Orally administering an oral insulin treatment containing a dosage of insulin on a chronic basis to a diabetic patient together with a delivery substance that facilitates absorption of the insulin from the gastrointestinal tract, thereby reducing the blood glucose level in the diabetic patient by a desired amount, The insulin concentration circulating in the blood of the diabetic as a result of insulin treatment is reduced compared to a therapeutically reduced peak serum insulin concentration equivalent to the blood glucose concentration achieved by subcutaneous injection of insulin Use of insulin to produce a medicament for the development, severity, or reduction of occurrence and severity of a disease state or vascular disease associated with chronic insulin administration to diabetes.

Orally administering an oral insulin treatment containing a dosage of insulin on a chronic basis to a diabetic patient together with a delivery substance that facilitates absorption of the insulin from the gastrointestinal tract, thereby reducing the blood glucose level of the diabetic patient by a desired amount, The insulin concentration circulating in the blood of the diabetic as a result of insulin treatment is reduced compared to a therapeutically reduced peak serum insulin concentration equivalent to the blood glucose concentration achieved by subcutaneous injection of insulin Use of insulin to produce a medicament for reducing exposure of a diabetic patient to a hyperinsulinemia state of the vasculature.

Orally administering an oral insulin treatment containing a dosage of insulin on a chronic basis to a diabetic patient together with a delivery substance that facilitates absorption of the insulin from the gastrointestinal tract, thereby reducing the blood glucose level of the diabetic patient by a desired amount, The insulin concentration circulating in the blood of the diabetic as a result of insulin treatment is reduced compared to a therapeutically reduced peak serum insulin concentration equivalent to the blood glucose concentration achieved by subcutaneous injection of insulin Use of insulin to produce a medicament for a method that attenuates the process resulting from response to mild injury stimuli in multiple regions in response to increased mRNA during insulin treatment.

Orally administering an oral insulin treatment containing a dosage of insulin on a chronic basis to a diabetic patient together with a delivery substance that facilitates absorption of the insulin from the gastrointestinal tract, thereby reducing the blood glucose level of the diabetic patient by a desired amount, Insulin for producing a medicament for the treatment of diabetics, comprising the fact that the concentration of insulin circulating in the blood of the diabetic as a result of insulin treatment is not substantially higher than normal physiological levels use.

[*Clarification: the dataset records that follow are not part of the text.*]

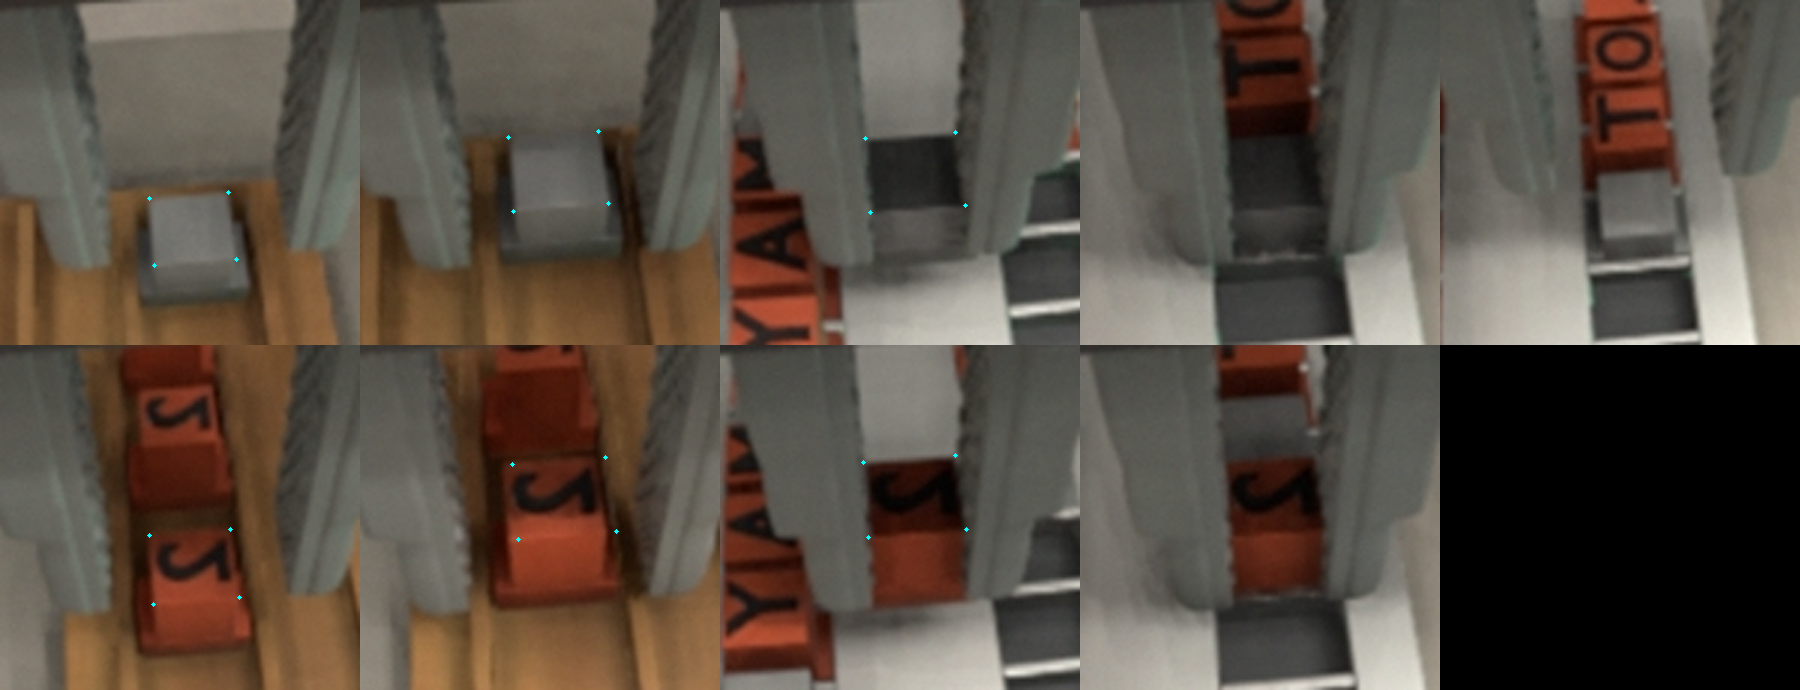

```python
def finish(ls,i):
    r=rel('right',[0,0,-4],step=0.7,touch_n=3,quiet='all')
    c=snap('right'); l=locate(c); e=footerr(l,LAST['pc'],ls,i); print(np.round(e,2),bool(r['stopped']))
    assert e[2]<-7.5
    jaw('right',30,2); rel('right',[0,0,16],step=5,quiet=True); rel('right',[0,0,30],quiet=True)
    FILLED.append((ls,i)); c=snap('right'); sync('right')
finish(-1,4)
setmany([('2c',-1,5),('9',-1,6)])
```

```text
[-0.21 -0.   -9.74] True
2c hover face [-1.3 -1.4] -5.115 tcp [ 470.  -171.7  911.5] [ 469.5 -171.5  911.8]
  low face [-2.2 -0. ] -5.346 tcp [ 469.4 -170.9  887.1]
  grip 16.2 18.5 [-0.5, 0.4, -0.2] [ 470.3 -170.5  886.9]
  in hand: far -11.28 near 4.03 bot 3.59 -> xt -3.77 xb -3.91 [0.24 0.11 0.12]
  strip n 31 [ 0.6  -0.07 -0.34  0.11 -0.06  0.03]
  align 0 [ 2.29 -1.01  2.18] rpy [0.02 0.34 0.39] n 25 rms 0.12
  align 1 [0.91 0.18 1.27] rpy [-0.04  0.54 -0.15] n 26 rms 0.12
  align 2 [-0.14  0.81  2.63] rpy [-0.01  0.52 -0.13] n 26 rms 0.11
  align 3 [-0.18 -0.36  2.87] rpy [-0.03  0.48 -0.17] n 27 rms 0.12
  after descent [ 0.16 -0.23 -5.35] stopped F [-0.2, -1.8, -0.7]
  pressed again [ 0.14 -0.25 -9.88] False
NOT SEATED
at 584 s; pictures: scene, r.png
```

Drug screening methods for vascular injury related to the route of drug administration:
Administering the drug parenterally to the first subject animal;
Orally administering the drug to the second test animal, and the first and second test animals are selected from the group consisting of c-myc, c-fos, Jun B, Erg-1 and combinations thereof Comparing the expression of early response genes, wherein increased expression of one or more early response genes is an indicator of vascular injury.

50. The method of claim 49, wherein measuring the change in expression comprises gene chip analysis.

50. The method of claim 49, wherein measuring the change in expression comprises measuring the change in mRNA expression.